Former NBA player O.J. Mayo was a first-team all-state selection as an eighth-grader when he led Rose Hill Christian Academy to the 2003 state tournament. Mayo transferred to Ohio to start his freshman season and then later moved back to his native West Virginia to finish his high school career.
Whitney Creech of Jenkins, who is the state's all-time leading scorer with 5,527 points, played eight seasons on her high school team beginning as a fifth-grader. Creech is now a sophomore on the women's team at Western Kentucky University.
Ty Rogers, who hit "the shot" in Western Kentucky's win over Drake in the 2008 NCAA Tournament, started a few games as a seventh-grader and was an all-district player as an eighth-grader on his way to scoring 3,300 points in his career at Lyon County High School.
Closer to home, middle schoolers have regularly made an impact on the local scene. Jaci Bickett, currently a senior at Henderson County High School, won the first of her three state pole vault championships as an eighth-grader. Kale Gaither, who is the leading scorer on Henderson County's boys basketball team this season as a freshman, started for Union County as an eighth-grader.
Henderson County's girls basketball program has had a long history of utilizing middle school players during Jeff Haile's 32 seasons as head coach. Among the more significant contributors for the Lady Colonels were Nicole Hay, who played in 25 games as an eighth-grader in 1989-90; Whitney Waddell, who started 11 games for the 2000-01 Final Four team as an eighth-grader; Ellie Fruit, who played in 19 games as an eighth-grader for the 2008-09 Final Four team. More recently, Kacie Wallace, MiKayla Gilbert, Samantha Carter, Alisha Owens and Breanna Chester all made significant contributions as eighth graders for the Lady Colonels.
A rare opportunity
Familiarity with Haile made the decision easier for the Kemps to allow their daughter to play up this year. Kaytlan's mother Sara played for Haile from 1992 through 1996 and was a member of the 1994 Final Four team.
"We knew what she was going to be learning and getting out of it at the next level. I knew he would push her to be better. I trust what he's going to do with her," Sara Kemp said.
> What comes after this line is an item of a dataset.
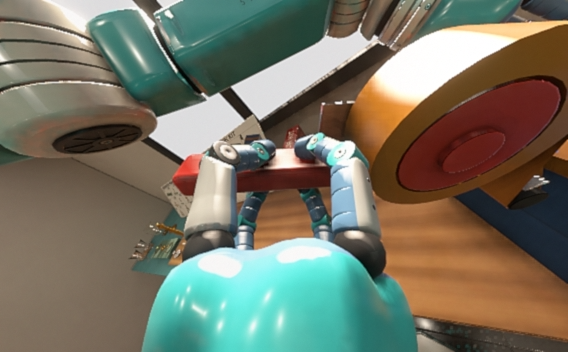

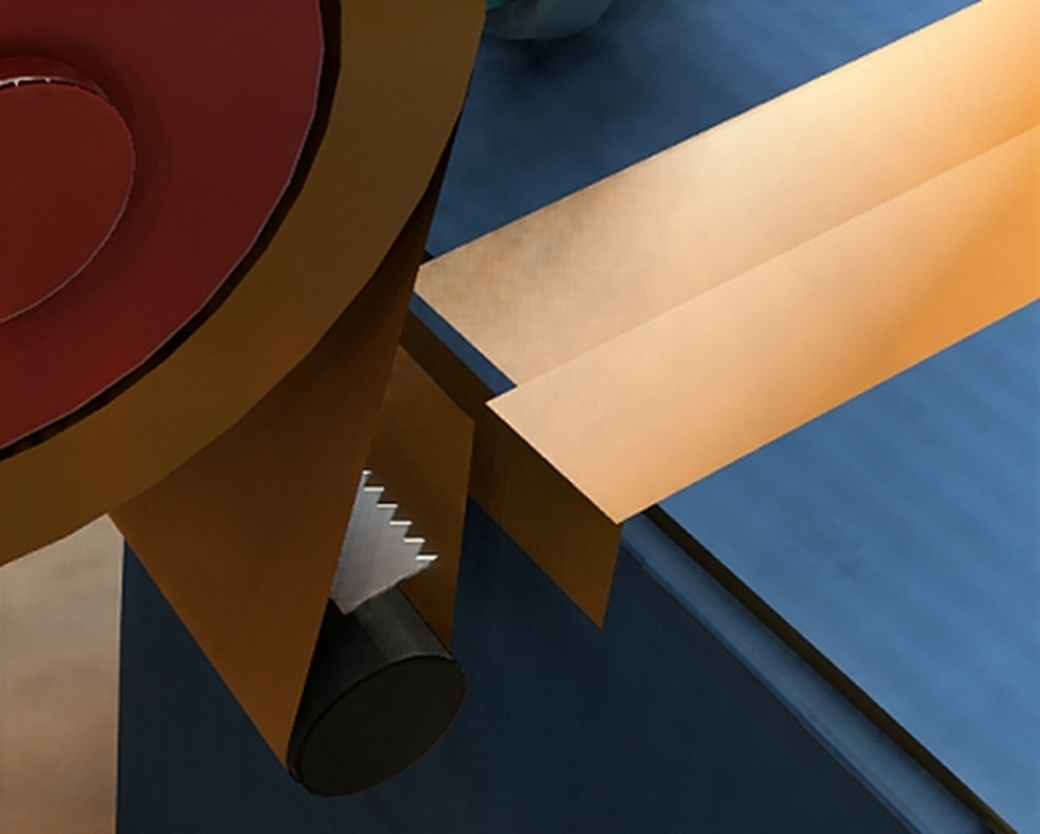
Kemp and Lacer had already been above their age level in middle school. Kemp played on the seventh- and eighth-grade teams at South Middle as a sixth-grader and seventh-grader. As a sixth-grader, Lacer started on the seventh-grade team and was a reserve for the eighth-grade team last year.
The parents wondered if the girls would be sacrificing playing time by moving up early to the high school level.
Chad Lacer, Savannah's father, thought it would be worth the risk. "Me as a dad, I said, 'Go for it, even if you didn't get to play much. Just in practice, going against the older girls, would be a plus.' We also wondered if it might bring her back because she wouldn't get to play as much as if she had stayed at South starting on the seventh and eighth-grade team playing 50 or 60 games. We never dreamed she'd get this much playing time before the season started."
Despite his fatherly advance, the Lacers allowed their daughter to make the decision on whether to play with the high school team or spend another season with the middle school group.
"We left it up to her. We said, 'We don't care. It's up to you. It's your decision,'" Chad said.
Both families believe the move will ultimately benefit their daughters' playing careers. "It's an opportunity that not everybody is given. (Kaytlan) just happened to fall into the right place at the right time," Kris Kemp said.